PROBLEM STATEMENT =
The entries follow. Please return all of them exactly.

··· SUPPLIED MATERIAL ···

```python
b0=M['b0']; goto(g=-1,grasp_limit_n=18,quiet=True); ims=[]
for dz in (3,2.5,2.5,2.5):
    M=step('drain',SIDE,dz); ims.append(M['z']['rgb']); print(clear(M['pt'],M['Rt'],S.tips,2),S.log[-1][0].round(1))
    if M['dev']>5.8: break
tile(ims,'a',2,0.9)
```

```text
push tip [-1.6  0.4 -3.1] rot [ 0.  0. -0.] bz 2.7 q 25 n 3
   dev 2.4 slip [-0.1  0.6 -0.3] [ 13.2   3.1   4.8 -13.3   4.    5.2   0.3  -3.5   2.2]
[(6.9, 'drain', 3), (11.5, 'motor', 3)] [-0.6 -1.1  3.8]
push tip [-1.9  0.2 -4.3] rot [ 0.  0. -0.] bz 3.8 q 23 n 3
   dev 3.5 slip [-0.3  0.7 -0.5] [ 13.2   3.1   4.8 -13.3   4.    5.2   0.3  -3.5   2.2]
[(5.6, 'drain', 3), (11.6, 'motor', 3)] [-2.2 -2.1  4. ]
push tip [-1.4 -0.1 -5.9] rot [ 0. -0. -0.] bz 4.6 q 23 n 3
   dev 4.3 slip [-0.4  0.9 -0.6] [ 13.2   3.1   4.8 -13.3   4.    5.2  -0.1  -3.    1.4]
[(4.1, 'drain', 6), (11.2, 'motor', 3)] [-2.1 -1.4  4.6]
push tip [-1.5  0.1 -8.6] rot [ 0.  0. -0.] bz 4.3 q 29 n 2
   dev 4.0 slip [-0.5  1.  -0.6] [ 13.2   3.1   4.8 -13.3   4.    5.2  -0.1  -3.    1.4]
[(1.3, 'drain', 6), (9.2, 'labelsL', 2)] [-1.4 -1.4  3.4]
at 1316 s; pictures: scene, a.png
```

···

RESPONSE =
```python
b0=M['b0']; goto(g=-1,grasp_limit_n=18,quiet=True); ims=[]
for dz in (3,2.5,2.5,2.5):
    M=step('drain',SIDE,dz); ims.append(M['z']['rgb']); print(clear(M['pt'],M['Rt'],S.tips,2),S.log[-1][0].round(1))
    if M['dev']>5.8: break
tile(ims,'a',2,0.9)
```

```text
push tip [-1.6  0.4 -3.1] rot [ 0.  0. -0.] bz 2.7 q 25 n 3
   dev 2.4 slip [-0.1  0.6 -0.3] [ 13.2   3.1   4.8 -13.3   4.    5.2   0.3  -3.5   2.2]
[(6.9, 'drain', 3), (11.5, 'motor', 3)] [-0.6 -1.1  3.8]
push tip [-1.9  0.2 -4.3] rot [ 0.  0. -0.] bz 3.8 q 23 n 3
   dev 3.5 slip [-0.3  0.7 -0.5] [ 13.2   3.1   4.8 -13.3   4.    5.2   0.3  -3.5   2.2]
[(5.6, 'drain', 3), (11.6, 'motor', 3)] [-2.2 -2.1  4. ]
push tip [-1.4 -0.1 -5.9] rot [ 0. -0. -0.] bz 4.6 q 23 n 3
   dev 4.3 slip [-0.4  0.9 -0.6] [ 13.2   3.1   4.8 -13.3   4.    5.2  -0.1  -3.    1.4]
[(4.1, 'drain', 6), (11.2, 'motor', 3)] [-2.1 -1.4  4.6]
push tip [-1.5  0.1 -8.6] rot [ 0.  0. -0.] bz 4.3 q 29 n 2
   dev 4.0 slip [-0.5  1.  -0.6] [ 13.2   3.1   4.8 -13.3   4.    5.2  -0.1  -3.    1.4]
[(1.3, 'drain', 6), (9.2, 'labelsL', 2)] [-1.4 -1.4  3.4]
at 1316 s; pictures: scene, a.png
```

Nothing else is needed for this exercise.